Whichever it is, all I really hope is that this is a much smaller group of Trump-favoring people than I fear they might be.
One virtue of a secret ballot is that when you pull the lever, that act is between you, your conscience, and your god. It is a good time to confess silently that you have been fooled and to vote with wisdom. It is a good time to silently set aside enmity and take the first step back to a commonweal. It is a good time to be embarrased into doing the right thing rather than bitterly determined to do the wrong thing. It is a good time to think broadly, beyond your own heart. I don’t care if you ever say any of those things to other people later on. All I ask—all I beg—is that you do the right thing in the privacy of that moment.

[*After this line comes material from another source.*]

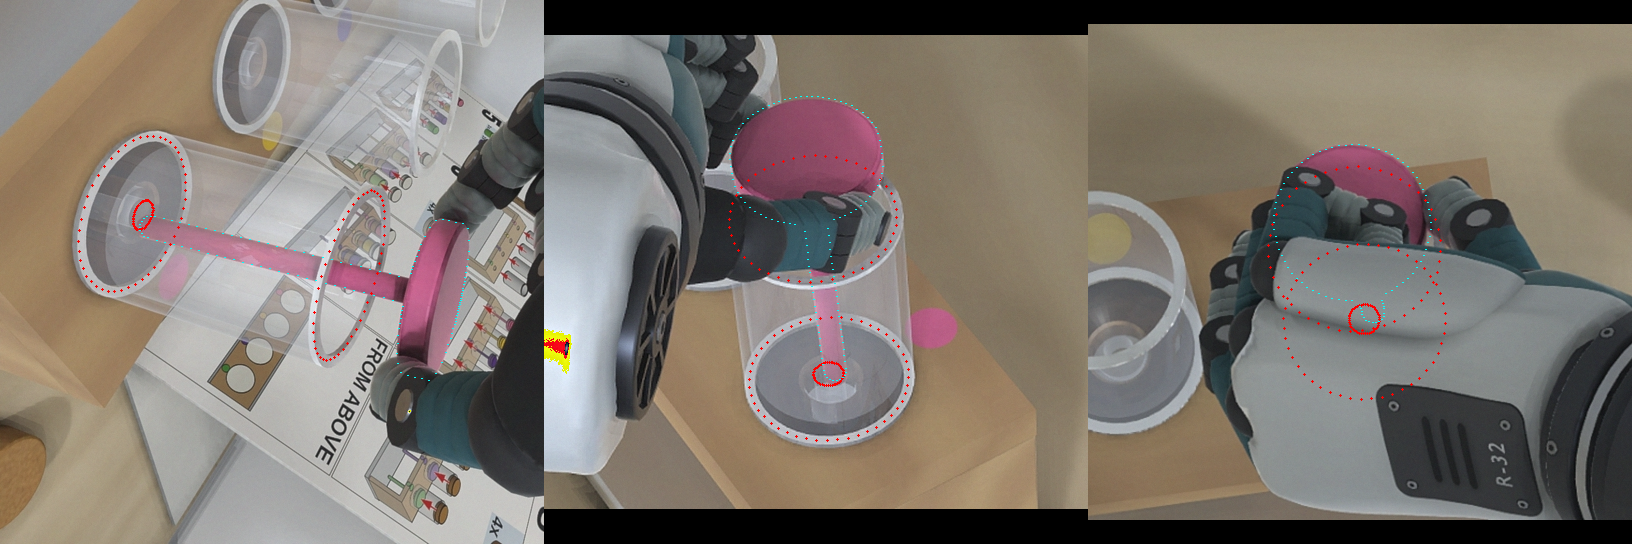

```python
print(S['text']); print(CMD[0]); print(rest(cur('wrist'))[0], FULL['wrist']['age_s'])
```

Amen. I hope, if there's a national catastrophe, there will soon be some overarching rectification of the 'orders' of democracy, including rule-of-law grounded in precedents as well as current prerogatives and basic concepts of 'citizenship' that serve the rights of all 'other' citizens. I fear succeeding post-Trumpite regimes won't observe Post-War Germany's decades of institutional, national abasement and contrition. I fear the deep organizers of Trump's resurgence know this election cycle required excessive force and influence to combat an increasingly pluralistic polity. What was needed was a markedly more severe demonstration of what interests, what estates, and which people 'own' America. The aftermath of successive post-Trump administrations might effect an oblique, false contrition. ---If this cycle is just a more violent and corrosive exertion of the Southern strategy, then *New*-Republican party leaders and their allies want to free federal government to be more transactionally responsive to the aspirations of 'genuine' stakeholders. And they seek to demonstrate the overriding franchise of the 'real' Americans---albeit a slightly more pluralistic group of associative schemers and collaborators than has yet been allowed. The beneficiaries will resort to Southern states' interminable provisional arguments that there were no political "murders," no "lynchings," no massacres. Plus, current stakeholders don't recall any of 'those' circumstances.---People who still think Government should serve all the People will have to concede Sideshow Bob's reasoning : "Your guilty conscience may force you to vote Democratic, but deep down inside you secretly long for a cold-hearted Republican to lower taxes, brutalize criminals, and rule you like a king. That's why I did this: to protect you from yourselves." Of course, we the subjects of a renewed American mixed-monarchy won't need to be protected from 'ourselves'---each of us will know our "interests" too well. We'll need to be protected from historical evidence that supports charges that by collusion, distraction, and acquiescence we wrought disaster.
The question that concerns me here is whether there will in fact be an aftermath in which people will need to justify their choices. Plenty of people who backed Franco and Salazar lived out their lives (mostly happily enough, as long as they didn't step out of line) under the dictatorship, and died before it ended. I fear this will be true for Trump voters too.